Четыре фрагмента
Опубликовано в журнале Урал, номер 1, 2008
Хозяин
Плацкарта, в купе четверо: двое напротив и двое на боковой, за проходом. Напротив меня, у окна, увалень: брюки, рубаха навыпуск, голова обвязана шарфом, лицо — звериная женоподобная мощь. Странновато звучит. Но так. Бос. Белые носки. Держится свободно, хозяин. Чуть тесновато ему в этой клети. Взгляд прямой, в упор. Неважно, в глаза ли, в стол, в окно. Запястье правой руки в наручнике, завинченном болтами. Цепь от наручника — тяжелая, слоновья, блуждает по полке кольцами, петлями, ползет, конца не видно, уходит за спину того, второго.
Второй — напротив тебя, у прохода. Молодой, субтильный, в офицерской форме. Сидит, опершись на ружье, подремывает, руки соскальзывают вниз по дулу. Встряхивается, озирается с чуть виноватой улыбкой. Хозяин что-то ему бросает кратко через плечо. Тот расплывается благодарно. А-чча, — говорит, покачивая головой, посмеиваясь в расстегнутый ворот. Лицо энтээровца пятидесятых годов. Взгляд в будущее, близорукое. Доверчивая открытость. Легкая, длинная кость. Переросток. Склонность к туберкулезу. Волосы, чуть вьющиеся, назад зачесаны. Запястья свободны. Где же конец цепи? Может, второй наручник к стене прищелкнут? Нет. Странно.
Едем. Те двое, за проходом, на нижней полке сидят, по сторонам ее, лицом друг к другу, скрестив под собой ноги. Еда меж ними, берут рис горстями, вымакивают в подливах, мнут пальцами, отправляют в рот. Молча. Ни крошки, ни капли не падает. В окно поглядывают или в рот глядят, хорошо пережевывают. Одно ружье лежит у окна, за ними, другое на полу, вдоль полки. На одном брюки с лампасами, на другом майка. На одном фуражка, на другом косынка. Будто была у них одна форма военная, другая штатская, смешали и разделили. К прикладу ружья, которое на полу, приставлены белые вьетнамки с голубыми шлейками, а на дуле стоит высокий офицерский ботинок, один, другого не видно.
Поели. Разносчик несет корзину. Остановили, роются, вынули два кулечка. План, легкий наркотик. Хотя смотря сколько. Высыпали на ладонь, сплюнули, растирают, мнут, скатывают в шарик. Переговариваются с Хозяином, смеются. Тот отвечает кратко, не глядя в их сторону, будто хлебную корку бросает им, а они вспархивают, клюют, смеются. Наконец, разламывают шарик на два, половину протягивают ему, а вторую между собой делят. Берет, рассматривает внимательно, поддевает ногтем какую-то крошку, стравливает. Задерживается взглядом на мне, прямым, в упор, долго глядим, мирно, но тяжело. Скашиваю глаза в окно. Поля, солнечный дым, карьер, земля красная, как обгоревшая кожа.

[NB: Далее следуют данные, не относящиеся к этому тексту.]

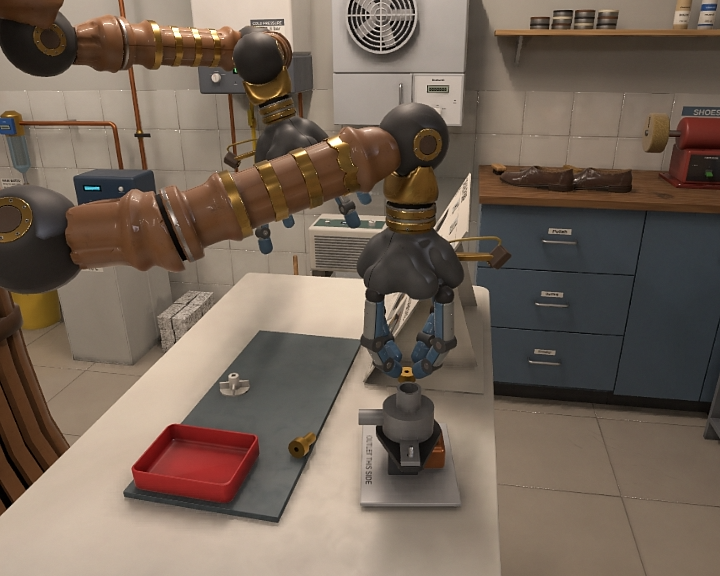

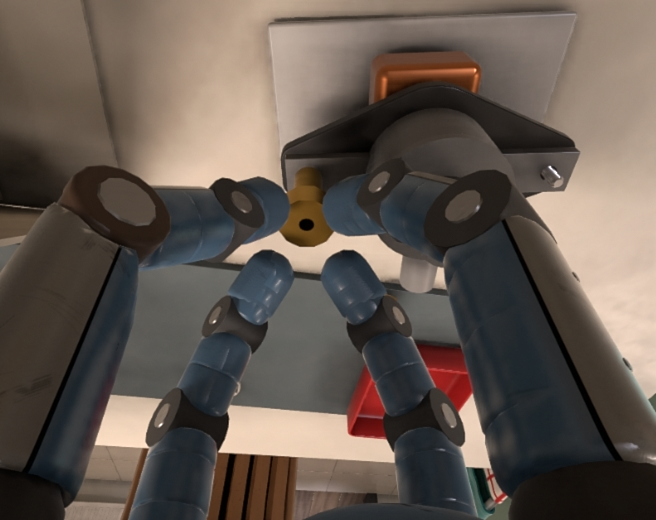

Лег, подтянув цепь, заложил руки за голову, жует, полотенцем глаза прикрыл.
— Как ты думаешь, — говорю, — он преступник? Или хозяин, глава конвоя?
Расставляем шахматы.
— В левой, — говоришь. — Ты — черными.
— Нет, не преступник. — Взглядываешь на него еще раз. Перевернулся на бок, смотрит одним глазом на шахматную доску, на другом полотенце.
— Не смотри, — говорю. — Ходи, твой ход.
Он садится, просовывает руку под полку, вытаскивает мешок, из него меньший, полиэтиленовый, помидоры, килограмма три. Разглядывает, ощупывает, с той стороны, с этой. Как ветеринар лошадь. Лег.

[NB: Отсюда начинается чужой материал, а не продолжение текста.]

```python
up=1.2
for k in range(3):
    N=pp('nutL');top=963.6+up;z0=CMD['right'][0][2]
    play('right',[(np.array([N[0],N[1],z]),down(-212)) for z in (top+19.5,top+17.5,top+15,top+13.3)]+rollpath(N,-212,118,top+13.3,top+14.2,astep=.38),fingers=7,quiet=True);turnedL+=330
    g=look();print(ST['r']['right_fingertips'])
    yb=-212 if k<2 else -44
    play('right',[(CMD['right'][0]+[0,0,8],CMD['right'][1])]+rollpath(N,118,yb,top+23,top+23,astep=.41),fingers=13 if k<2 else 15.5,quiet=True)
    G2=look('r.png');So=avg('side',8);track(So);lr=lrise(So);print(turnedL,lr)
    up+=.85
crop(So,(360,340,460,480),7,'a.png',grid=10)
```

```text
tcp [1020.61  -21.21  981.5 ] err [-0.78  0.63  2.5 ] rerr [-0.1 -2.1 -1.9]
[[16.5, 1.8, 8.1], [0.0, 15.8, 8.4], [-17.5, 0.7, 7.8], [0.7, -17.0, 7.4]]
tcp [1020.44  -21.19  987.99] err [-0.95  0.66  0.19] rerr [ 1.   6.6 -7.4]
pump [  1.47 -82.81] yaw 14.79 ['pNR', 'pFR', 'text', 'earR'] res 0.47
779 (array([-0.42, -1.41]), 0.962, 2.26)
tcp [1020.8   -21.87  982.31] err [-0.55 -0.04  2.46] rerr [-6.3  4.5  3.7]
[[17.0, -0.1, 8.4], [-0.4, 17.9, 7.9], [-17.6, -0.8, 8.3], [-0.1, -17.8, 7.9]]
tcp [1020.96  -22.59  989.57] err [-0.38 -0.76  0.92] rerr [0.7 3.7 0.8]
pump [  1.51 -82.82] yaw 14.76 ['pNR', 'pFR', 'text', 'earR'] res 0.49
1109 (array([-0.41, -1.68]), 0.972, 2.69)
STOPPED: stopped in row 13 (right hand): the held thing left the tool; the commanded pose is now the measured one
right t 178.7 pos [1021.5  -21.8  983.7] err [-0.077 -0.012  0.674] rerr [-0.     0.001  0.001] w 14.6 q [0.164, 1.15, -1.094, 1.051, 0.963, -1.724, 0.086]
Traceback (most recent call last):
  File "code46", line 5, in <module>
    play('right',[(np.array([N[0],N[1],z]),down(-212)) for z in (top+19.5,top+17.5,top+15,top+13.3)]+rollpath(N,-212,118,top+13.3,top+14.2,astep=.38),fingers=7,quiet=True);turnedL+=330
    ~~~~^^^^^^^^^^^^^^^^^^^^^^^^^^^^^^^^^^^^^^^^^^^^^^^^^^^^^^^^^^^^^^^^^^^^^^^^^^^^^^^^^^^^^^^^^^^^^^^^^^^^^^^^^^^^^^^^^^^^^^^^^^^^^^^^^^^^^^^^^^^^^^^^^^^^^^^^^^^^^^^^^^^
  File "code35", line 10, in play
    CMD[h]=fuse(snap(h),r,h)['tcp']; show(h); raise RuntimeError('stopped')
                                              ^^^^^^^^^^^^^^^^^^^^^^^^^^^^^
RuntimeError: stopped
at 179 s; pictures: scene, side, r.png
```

Может, они как раз за преступником и едут, а он руководит этим, главный застрельщик, скрутит, к себе пристегнет как к самому сильному. Не к этой же барышне с ружьем пристегивать.

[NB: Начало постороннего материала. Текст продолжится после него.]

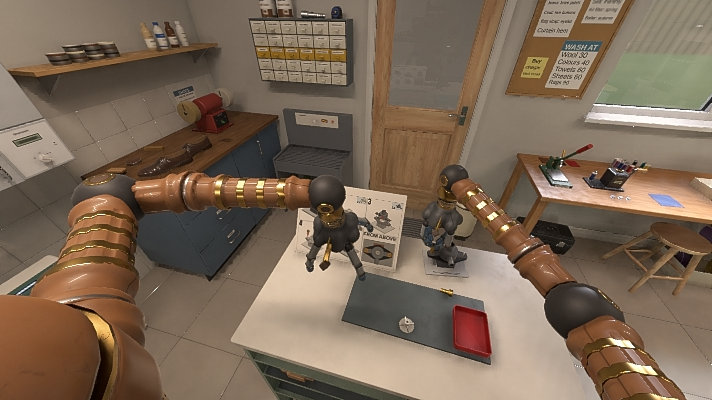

— Сюда нельзя, шах. Ну да, — говорю, — будь он преступник, второй наручник не валялся бы на полке, а пристегнули б к окну, например. Или вон к тому, покрепче, третьему. Или оба надели б. Он если б встал, да еще и с этой цепью, как спички рассыпал бы этот конвой. Просто переступил и вышел. Коня за слона.
— Коня и пешку.
— Черт. Ну да. Даже не в этом дело. Их отношения. Дружба, семья. Он батя, они дети. Он присматривает за ними, скрывая нежность, немного с юмором. От тепла, от силы. С другой стороны…
Идут по вагону, с ружьями, пятеро. За ними еще двое. Кивают этим. Идут дальше.
— С другой, — говоришь, — все это как-то плохо клеится. Может, с третьей? Спроси.
— Его? Как я его спрошу. Во-первых, они не говорят по-английски. Во-вторых, что? “Прости, ты убийца? Или начальник?” Так?
— Шах.
Смотрит. Будто что-то сказать хочет.
— Ловят? — показываю ему рукой в сторону тех, с ружьями, в конце вагона.
Сел. Кивает. Жду. Он и не собирается разжимать рот. Как медведь сидит, разлапясь, в упор смотрит. То ли ждет, то ли думает напряженно. Не загнанный, не разбуженный, с чуть замедленной лапой, не замечая этой тянущейся вослед цепи. Чешет ухо. Поднимает к лицу кулак с выставленным указательным, направляет в окно, не глядя.
— Kill, — говорит, не сводя глаз, бесстрастно. И стряхивает кулак.
— Кто? — спрашиваю, помолчав.
— Кто? — повторяет. Смотрит. Не понимает?
— Хороший снимок, — говоришь. — В паре. С Идой.
— Можно? — показываю им на камеру. Никакой реакции.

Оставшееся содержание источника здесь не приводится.